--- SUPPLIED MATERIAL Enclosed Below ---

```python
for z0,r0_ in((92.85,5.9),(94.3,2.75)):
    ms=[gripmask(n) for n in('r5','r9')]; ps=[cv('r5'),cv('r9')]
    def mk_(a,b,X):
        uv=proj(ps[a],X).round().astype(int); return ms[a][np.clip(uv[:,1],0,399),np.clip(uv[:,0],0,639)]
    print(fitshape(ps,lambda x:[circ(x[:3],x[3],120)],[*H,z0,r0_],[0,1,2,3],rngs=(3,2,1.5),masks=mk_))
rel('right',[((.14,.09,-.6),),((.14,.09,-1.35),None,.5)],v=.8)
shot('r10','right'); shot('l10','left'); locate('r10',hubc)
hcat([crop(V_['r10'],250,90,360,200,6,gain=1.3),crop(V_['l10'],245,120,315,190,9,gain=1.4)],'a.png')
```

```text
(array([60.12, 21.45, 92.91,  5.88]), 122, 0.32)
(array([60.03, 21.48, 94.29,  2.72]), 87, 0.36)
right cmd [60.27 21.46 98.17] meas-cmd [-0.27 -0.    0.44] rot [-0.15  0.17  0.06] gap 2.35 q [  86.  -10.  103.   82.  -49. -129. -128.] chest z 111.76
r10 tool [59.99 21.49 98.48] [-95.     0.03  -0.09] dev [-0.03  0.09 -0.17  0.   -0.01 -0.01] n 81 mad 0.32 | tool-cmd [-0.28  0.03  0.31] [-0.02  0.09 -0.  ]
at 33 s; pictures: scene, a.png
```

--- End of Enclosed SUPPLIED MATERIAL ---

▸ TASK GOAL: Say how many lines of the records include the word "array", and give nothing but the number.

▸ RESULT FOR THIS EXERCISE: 2